Ripple faces another lawsuit

Ripple (XRP) has, no doubt, contributed a lot to resolve some of the problems of the modern transactions system. However, this did not prevent multiple parties from filing lawsuits against Ripple and claiming that it is actually a security.

The newest lawsuit came from California, filed by one of the state’s residents, David Oconer. According to Oconer, who has filed a lawsuit in the Superior Court of California, the company Ripple has created XRP in order to fund its own operations by using token sales. Oconer’s lawsuit has named Ripple Labs, the company’s CEO, Brad Garlinghouse, as well as XRP II and 25 other unnamed individuals as defendants.

Part of the lawsuit states that Ripple (XRP) has sold tokens that have all the attributes that would indicate that the XRP is a security. However, the lawsuit also states that the defendants did not register them as securities. Additionally, the purchasers of XRP have bought it expecting to make a profit, inspired by defendant’s frequent highlights that buying the coins would earn them additional money.

The Ripple controversy

Basically, just like other lawsuits against Ripple, this one also claims that the parties that purchased XRP, Oconer included, did so expecting to earn money, which clearly did not happen due to constant price drops. Now, Oconer wishes to sue the company for damage. Additionally, he noted that traditional securities give purchasers a certain amount of control over the company that is selling them, while RIpple does not.

He even accused Ripple of being in complete control of the currency and XRP ledger, and that Ripple’s network is not decentralized.

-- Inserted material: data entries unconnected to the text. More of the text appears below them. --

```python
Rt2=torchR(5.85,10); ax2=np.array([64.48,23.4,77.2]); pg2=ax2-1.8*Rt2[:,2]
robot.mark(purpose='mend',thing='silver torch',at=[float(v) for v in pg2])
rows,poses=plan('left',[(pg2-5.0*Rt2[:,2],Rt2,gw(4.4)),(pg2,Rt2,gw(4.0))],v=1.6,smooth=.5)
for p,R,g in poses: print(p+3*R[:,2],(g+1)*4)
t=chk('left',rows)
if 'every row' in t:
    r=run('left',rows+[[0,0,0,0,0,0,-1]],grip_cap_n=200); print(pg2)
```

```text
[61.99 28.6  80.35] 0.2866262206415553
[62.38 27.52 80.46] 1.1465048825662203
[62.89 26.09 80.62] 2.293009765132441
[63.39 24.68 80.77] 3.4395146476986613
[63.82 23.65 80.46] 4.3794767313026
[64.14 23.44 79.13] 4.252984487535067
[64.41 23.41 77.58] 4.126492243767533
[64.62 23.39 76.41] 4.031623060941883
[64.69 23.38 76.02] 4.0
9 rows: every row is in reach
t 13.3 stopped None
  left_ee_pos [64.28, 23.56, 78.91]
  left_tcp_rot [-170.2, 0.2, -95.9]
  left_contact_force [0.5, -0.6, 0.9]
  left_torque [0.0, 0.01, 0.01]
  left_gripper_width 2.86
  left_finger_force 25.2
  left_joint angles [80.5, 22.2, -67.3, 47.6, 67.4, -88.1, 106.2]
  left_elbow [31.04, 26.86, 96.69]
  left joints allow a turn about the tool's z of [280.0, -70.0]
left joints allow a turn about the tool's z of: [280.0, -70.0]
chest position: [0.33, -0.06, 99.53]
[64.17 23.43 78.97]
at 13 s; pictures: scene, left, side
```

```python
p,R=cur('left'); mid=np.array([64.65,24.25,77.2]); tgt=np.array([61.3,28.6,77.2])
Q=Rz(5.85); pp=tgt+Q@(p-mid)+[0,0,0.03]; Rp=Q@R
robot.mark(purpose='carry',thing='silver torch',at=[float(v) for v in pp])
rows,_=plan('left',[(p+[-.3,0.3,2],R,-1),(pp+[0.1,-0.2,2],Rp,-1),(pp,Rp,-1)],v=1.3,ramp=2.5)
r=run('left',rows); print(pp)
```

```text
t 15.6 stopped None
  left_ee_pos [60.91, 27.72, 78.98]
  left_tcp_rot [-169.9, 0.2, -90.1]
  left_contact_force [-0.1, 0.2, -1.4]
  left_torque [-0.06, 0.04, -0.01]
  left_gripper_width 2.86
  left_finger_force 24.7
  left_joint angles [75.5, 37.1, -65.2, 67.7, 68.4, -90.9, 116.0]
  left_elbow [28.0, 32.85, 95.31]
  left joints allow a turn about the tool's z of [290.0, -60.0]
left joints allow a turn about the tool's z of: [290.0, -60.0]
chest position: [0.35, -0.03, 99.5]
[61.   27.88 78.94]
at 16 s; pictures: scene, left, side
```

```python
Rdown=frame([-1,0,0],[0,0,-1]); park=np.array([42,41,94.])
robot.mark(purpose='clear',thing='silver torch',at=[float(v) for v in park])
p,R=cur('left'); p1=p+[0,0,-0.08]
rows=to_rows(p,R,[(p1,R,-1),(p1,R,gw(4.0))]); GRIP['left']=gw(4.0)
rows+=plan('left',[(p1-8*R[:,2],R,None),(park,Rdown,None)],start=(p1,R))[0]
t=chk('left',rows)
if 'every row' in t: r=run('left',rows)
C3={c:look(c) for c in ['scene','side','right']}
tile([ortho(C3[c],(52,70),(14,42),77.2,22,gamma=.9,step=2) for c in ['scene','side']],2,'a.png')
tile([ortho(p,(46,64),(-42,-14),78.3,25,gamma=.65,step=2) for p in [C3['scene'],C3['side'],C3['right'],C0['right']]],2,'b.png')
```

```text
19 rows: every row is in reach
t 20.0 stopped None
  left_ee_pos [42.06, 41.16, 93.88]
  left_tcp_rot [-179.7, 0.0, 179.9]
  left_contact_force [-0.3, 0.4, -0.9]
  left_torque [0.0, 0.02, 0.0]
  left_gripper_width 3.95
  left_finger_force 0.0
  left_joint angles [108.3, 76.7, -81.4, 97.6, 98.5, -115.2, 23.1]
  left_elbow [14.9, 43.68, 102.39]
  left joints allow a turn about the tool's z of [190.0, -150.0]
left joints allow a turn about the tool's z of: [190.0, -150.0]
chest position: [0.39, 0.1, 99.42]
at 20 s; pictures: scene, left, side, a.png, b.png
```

This is not the first time that Ripple was accused of these exact things, and in the first suit Ripple was represented by Mary Jo White, SEC’s former chair, as well as one of SEC’s former officials, Andrew Ceresney. So far, it is unknown whether they plan to represent the company in other suits as well.

What is currently known is that Ripple will be represented by Skadden Arps, a law firm from New York, in at least one of the suits.

Ripple’s stance towards the XRP has not changed, and the company’s CEO has already stated publicly that XRP is not a security. He continues to claim the XRP is decentralized, and that it has separated from Ripple Labs. He also said that buying XRP coins doesn’t give investors ownership of any part of Ripple, the company.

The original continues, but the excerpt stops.